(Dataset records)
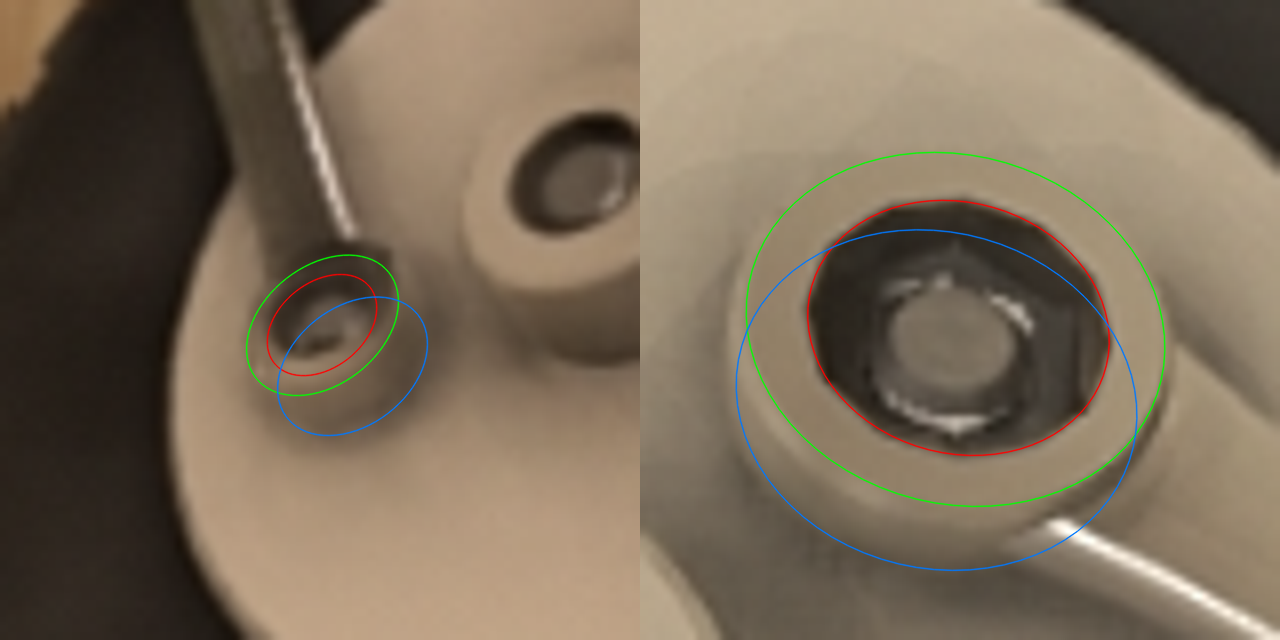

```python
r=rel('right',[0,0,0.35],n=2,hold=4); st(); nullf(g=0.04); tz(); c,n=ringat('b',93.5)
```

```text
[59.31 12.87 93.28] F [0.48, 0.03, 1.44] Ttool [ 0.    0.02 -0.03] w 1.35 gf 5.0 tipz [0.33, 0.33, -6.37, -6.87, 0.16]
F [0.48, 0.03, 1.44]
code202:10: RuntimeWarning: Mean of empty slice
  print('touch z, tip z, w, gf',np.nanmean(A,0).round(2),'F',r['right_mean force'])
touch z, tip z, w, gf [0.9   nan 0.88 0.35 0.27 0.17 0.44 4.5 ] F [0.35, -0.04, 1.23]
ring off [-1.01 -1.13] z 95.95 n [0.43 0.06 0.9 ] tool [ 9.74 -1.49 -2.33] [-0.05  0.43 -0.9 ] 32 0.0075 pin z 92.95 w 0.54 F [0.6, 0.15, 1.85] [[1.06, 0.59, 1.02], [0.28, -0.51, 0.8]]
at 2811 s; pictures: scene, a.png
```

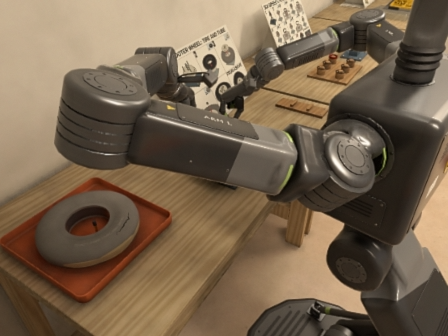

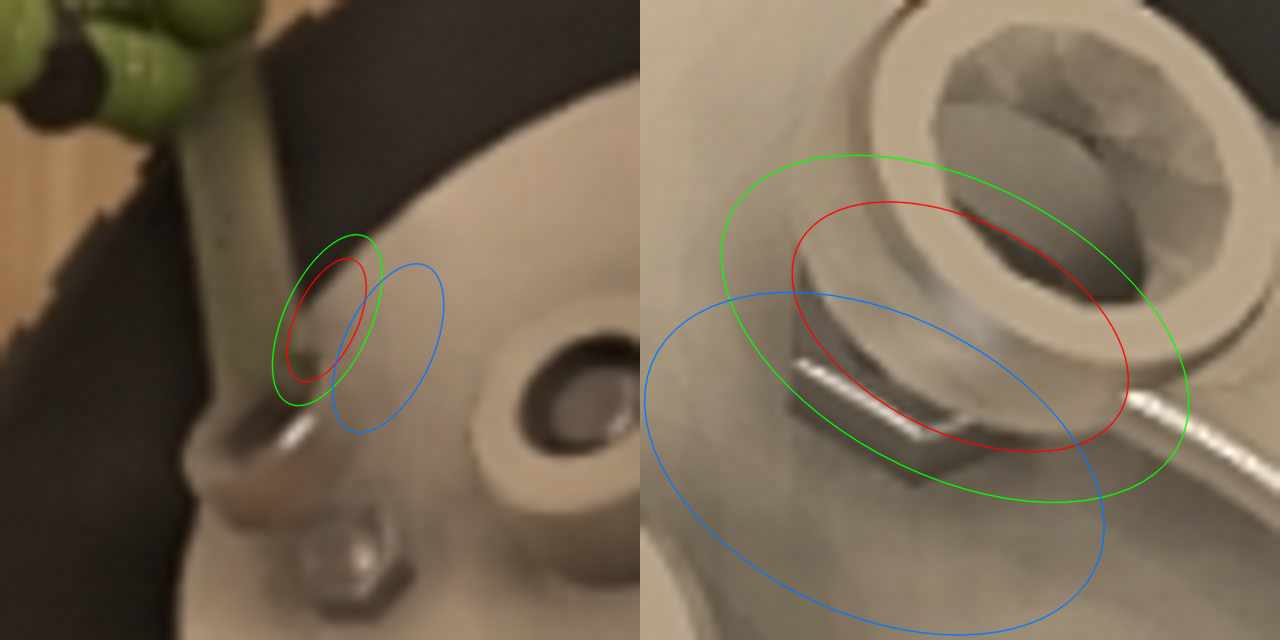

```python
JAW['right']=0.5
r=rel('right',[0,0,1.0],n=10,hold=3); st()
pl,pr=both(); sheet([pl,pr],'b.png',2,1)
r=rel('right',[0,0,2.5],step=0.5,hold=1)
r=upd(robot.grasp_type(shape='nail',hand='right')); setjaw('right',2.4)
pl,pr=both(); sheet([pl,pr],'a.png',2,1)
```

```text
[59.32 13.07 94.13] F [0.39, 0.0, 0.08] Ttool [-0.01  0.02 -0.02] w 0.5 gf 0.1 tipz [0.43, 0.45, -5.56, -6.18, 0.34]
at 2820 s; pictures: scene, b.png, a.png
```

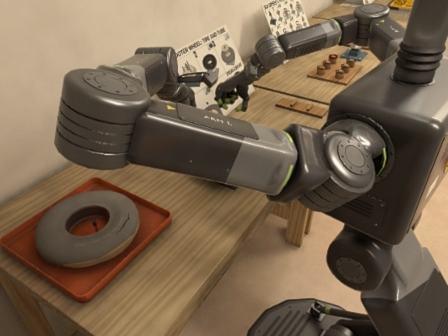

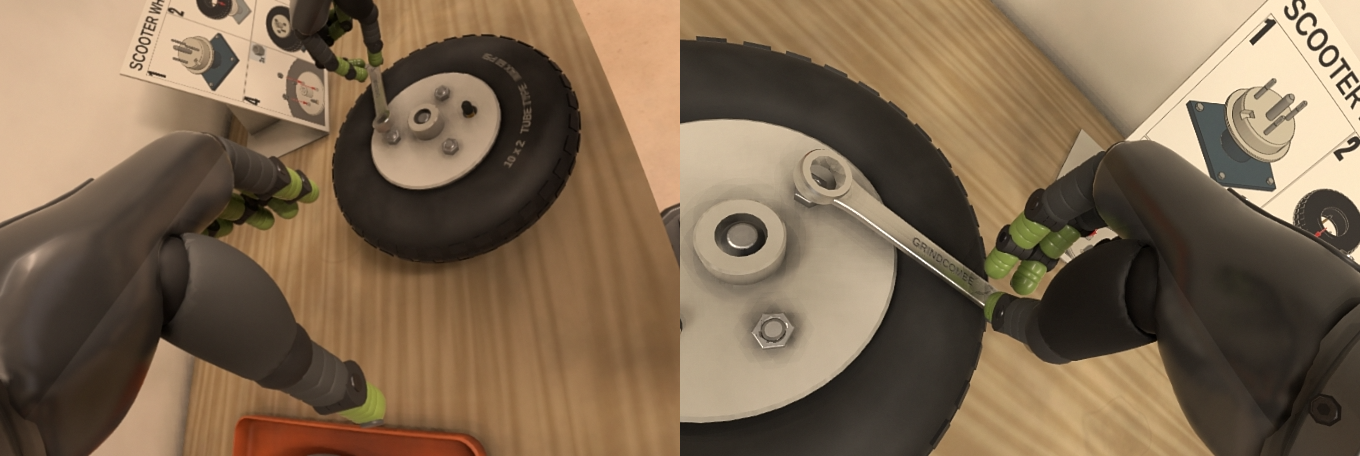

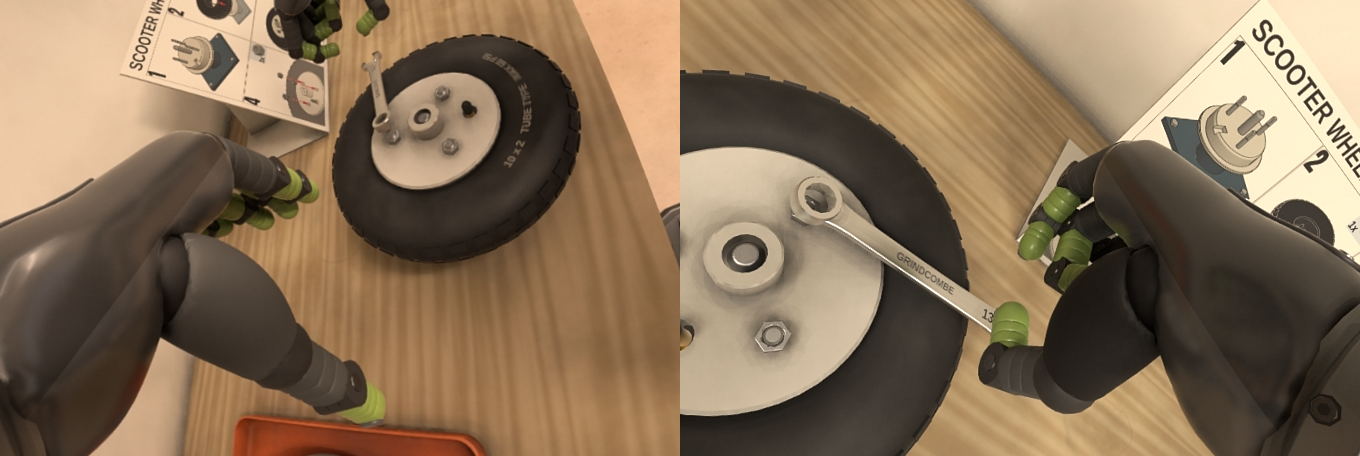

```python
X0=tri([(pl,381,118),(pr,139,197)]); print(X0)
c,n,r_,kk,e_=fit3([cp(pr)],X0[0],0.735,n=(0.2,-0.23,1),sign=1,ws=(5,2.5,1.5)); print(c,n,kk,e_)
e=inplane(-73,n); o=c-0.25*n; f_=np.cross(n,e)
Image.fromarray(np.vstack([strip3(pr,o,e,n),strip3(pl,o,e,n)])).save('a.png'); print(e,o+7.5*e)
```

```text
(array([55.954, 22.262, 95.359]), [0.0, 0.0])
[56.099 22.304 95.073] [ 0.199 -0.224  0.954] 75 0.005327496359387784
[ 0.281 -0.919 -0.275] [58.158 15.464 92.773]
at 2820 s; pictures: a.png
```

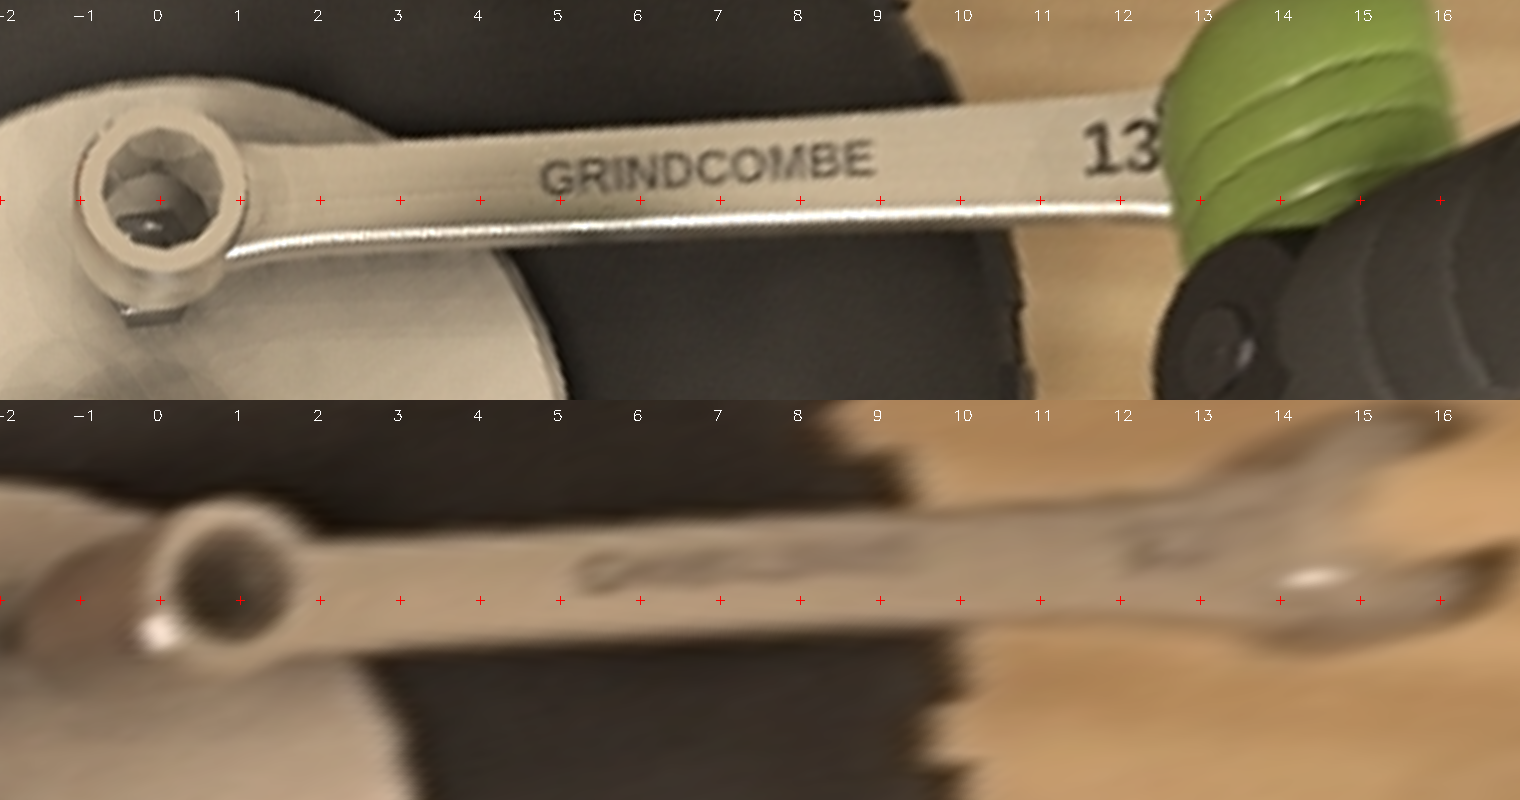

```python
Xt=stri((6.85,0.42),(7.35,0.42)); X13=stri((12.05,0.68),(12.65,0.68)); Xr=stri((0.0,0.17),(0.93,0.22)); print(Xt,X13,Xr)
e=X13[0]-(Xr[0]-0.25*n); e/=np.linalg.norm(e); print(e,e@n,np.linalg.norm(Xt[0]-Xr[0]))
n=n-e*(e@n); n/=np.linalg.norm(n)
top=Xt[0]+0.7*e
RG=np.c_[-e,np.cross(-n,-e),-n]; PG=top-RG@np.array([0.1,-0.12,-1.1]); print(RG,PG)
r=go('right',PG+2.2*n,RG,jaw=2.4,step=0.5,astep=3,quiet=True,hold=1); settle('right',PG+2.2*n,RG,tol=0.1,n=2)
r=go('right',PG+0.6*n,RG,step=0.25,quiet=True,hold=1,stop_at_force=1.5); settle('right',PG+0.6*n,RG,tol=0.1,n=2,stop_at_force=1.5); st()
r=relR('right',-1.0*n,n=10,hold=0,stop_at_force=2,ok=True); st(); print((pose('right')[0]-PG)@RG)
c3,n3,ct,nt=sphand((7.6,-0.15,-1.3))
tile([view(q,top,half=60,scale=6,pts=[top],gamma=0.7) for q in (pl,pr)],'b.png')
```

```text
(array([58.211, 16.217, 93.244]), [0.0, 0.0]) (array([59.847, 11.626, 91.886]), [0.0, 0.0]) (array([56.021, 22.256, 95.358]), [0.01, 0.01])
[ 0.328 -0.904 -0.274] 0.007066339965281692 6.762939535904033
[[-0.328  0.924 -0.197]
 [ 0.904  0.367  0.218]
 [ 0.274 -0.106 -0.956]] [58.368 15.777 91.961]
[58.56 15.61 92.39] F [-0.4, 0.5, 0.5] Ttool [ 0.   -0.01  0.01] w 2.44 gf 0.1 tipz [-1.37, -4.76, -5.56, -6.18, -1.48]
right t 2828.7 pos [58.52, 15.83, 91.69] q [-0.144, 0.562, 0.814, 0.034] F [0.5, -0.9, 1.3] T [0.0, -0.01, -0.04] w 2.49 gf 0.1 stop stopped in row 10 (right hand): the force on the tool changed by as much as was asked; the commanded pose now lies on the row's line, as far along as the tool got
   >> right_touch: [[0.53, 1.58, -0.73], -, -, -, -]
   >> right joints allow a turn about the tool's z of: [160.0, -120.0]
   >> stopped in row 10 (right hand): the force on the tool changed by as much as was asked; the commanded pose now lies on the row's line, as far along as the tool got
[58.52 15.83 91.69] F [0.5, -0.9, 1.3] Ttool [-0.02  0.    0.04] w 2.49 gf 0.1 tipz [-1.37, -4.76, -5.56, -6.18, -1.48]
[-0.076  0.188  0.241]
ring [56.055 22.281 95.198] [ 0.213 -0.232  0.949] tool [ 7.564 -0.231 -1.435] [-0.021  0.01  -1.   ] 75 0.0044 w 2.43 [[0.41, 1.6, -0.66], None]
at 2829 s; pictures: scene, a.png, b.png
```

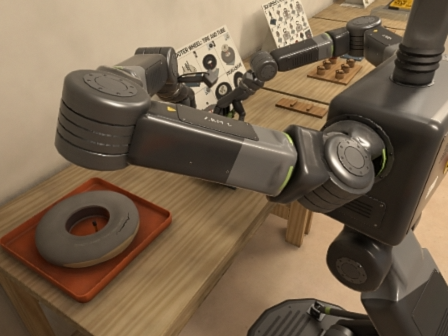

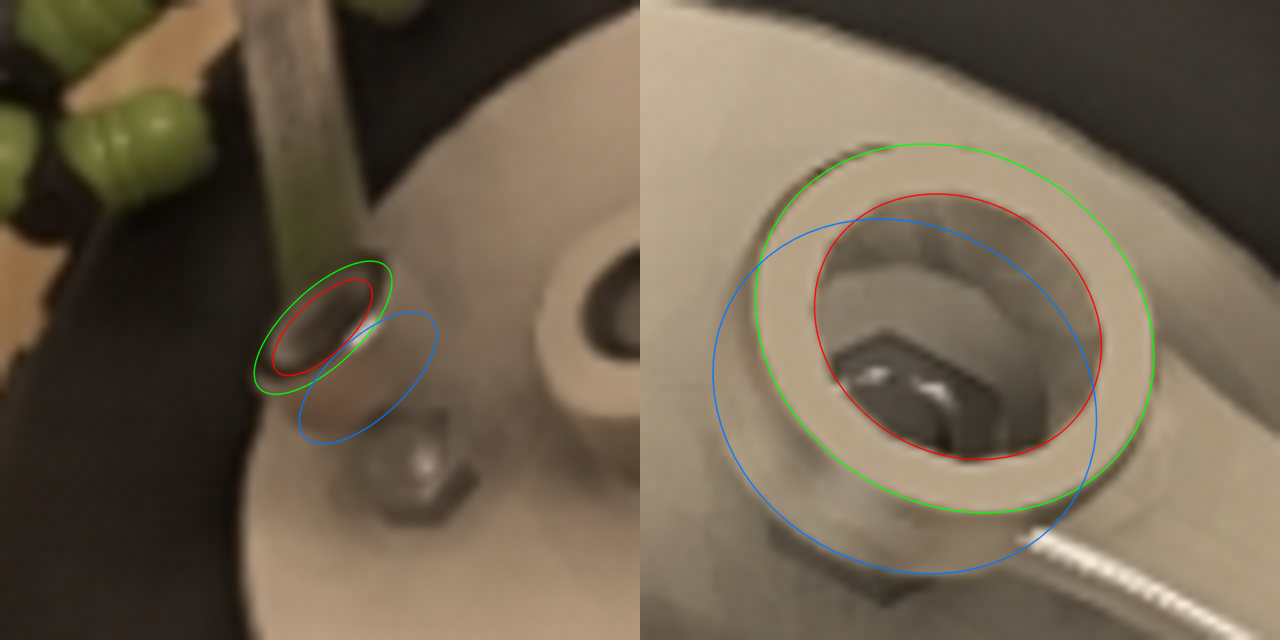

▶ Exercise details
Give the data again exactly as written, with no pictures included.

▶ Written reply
```python
r=rel('right',[0,0,0.35],n=2,hold=4); st(); nullf(g=0.04); tz(); c,n=ringat('b',93.5)
```

```text
[59.31 12.87 93.28] F [0.48, 0.03, 1.44] Ttool [ 0.    0.02 -0.03] w 1.35 gf 5.0 tipz [0.33, 0.33, -6.37, -6.87, 0.16]
F [0.48, 0.03, 1.44]
code202:10: RuntimeWarning: Mean of empty slice
  print('touch z, tip z, w, gf',np.nanmean(A,0).round(2),'F',r['right_mean force'])
touch z, tip z, w, gf [0.9   nan 0.88 0.35 0.27 0.17 0.44 4.5 ] F [0.35, -0.04, 1.23]
ring off [-1.01 -1.13] z 95.95 n [0.43 0.06 0.9 ] tool [ 9.74 -1.49 -2.33] [-0.05  0.43 -0.9 ] 32 0.0075 pin z 92.95 w 0.54 F [0.6, 0.15, 1.85] [[1.06, 0.59, 1.02], [0.28, -0.51, 0.8]]
at 2811 s; pictures: scene, a.png
```



```python
JAW['right']=0.5
r=rel('right',[0,0,1.0],n=10,hold=3); st()
pl,pr=both(); sheet([pl,pr],'b.png',2,1)
r=rel('right',[0,0,2.5],step=0.5,hold=1)
r=upd(robot.grasp_type(shape='nail',hand='right')); setjaw('right',2.4)
pl,pr=both(); sheet([pl,pr],'a.png',2,1)
```

```text
[59.32 13.07 94.13] F [0.39, 0.0, 0.08] Ttool [-0.01  0.02 -0.02] w 0.5 gf 0.1 tipz [0.43, 0.45, -5.56, -6.18, 0.34]
at 2820 s; pictures: scene, b.png, a.png
```




```python
X0=tri([(pl,381,118),(pr,139,197)]); print(X0)
c,n,r_,kk,e_=fit3([cp(pr)],X0[0],0.735,n=(0.2,-0.23,1),sign=1,ws=(5,2.5,1.5)); print(c,n,kk,e_)
e=inplane(-73,n); o=c-0.25*n; f_=np.cross(n,e)
Image.fromarray(np.vstack([strip3(pr,o,e,n),strip3(pl,o,e,n)])).save('a.png'); print(e,o+7.5*e)
```

```text
(array([55.954, 22.262, 95.359]), [0.0, 0.0])
[56.099 22.304 95.073] [ 0.199 -0.224  0.954] 75 0.005327496359387784
[ 0.281 -0.919 -0.275] [58.158 15.464 92.773]
at 2820 s; pictures: a.png
```


```python
Xt=stri((6.85,0.42),(7.35,0.42)); X13=stri((12.05,0.68),(12.65,0.68)); Xr=stri((0.0,0.17),(0.93,0.22)); print(Xt,X13,Xr)
e=X13[0]-(Xr[0]-0.25*n); e/=np.linalg.norm(e); print(e,e@n,np.linalg.norm(Xt[0]-Xr[0]))
n=n-e*(e@n); n/=np.linalg.norm(n)
top=Xt[0]+0.7*e
RG=np.c_[-e,np.cross(-n,-e),-n]; PG=top-RG@np.array([0.1,-0.12,-1.1]); print(RG,PG)
r=go('right',PG+2.2*n,RG,jaw=2.4,step=0.5,astep=3,quiet=True,hold=1); settle('right',PG+2.2*n,RG,tol=0.1,n=2)
r=go('right',PG+0.6*n,RG,step=0.25,quiet=True,hold=1,stop_at_force=1.5); settle('right',PG+0.6*n,RG,tol=0.1,n=2,stop_at_force=1.5); st()
r=relR('right',-1.0*n,n=10,hold=0,stop_at_force=2,ok=True); st(); print((pose('right')[0]-PG)@RG)
c3,n3,ct,nt=sphand((7.6,-0.15,-1.3))
tile([view(q,top,half=60,scale=6,pts=[top],gamma=0.7) for q in (pl,pr)],'b.png')
```

```text
(array([58.211, 16.217, 93.244]), [0.0, 0.0]) (array([59.847, 11.626, 91.886]), [0.0, 0.0]) (array([56.021, 22.256, 95.358]), [0.01, 0.01])
[ 0.328 -0.904 -0.274] 0.007066339965281692 6.762939535904033
[[-0.328  0.924 -0.197]
 [ 0.904  0.367  0.218]
 [ 0.274 -0.106 -0.956]] [58.368 15.777 91.961]
[58.56 15.61 92.39] F [-0.4, 0.5, 0.5] Ttool [ 0.   -0.01  0.01] w 2.44 gf 0.1 tipz [-1.37, -4.76, -5.56, -6.18, -1.48]
right t 2828.7 pos [58.52, 15.83, 91.69] q [-0.144, 0.562, 0.814, 0.034] F [0.5, -0.9, 1.3] T [0.0, -0.01, -0.04] w 2.49 gf 0.1 stop stopped in row 10 (right hand): the force on the tool changed by as much as was asked; the commanded pose now lies on the row's line, as far along as the tool got
   >> right_touch: [[0.53, 1.58, -0.73], -, -, -, -]
   >> right joints allow a turn about the tool's z of: [160.0, -120.0]
   >> stopped in row 10 (right hand): the force on the tool changed by as much as was asked; the commanded pose now lies on the row's line, as far along as the tool got
[58.52 15.83 91.69] F [0.5, -0.9, 1.3] Ttool [-0.02  0.    0.04] w 2.49 gf 0.1 tipz [-1.37, -4.76, -5.56, -6.18, -1.48]
[-0.076  0.188  0.241]
ring [56.055 22.281 95.198] [ 0.213 -0.232  0.949] tool [ 7.564 -0.231 -1.435] [-0.021  0.01  -1.   ] 75 0.0044 w 2.43 [[0.41, 1.6, -0.66], None]
at 2829 s; pictures: scene, a.png, b.png
```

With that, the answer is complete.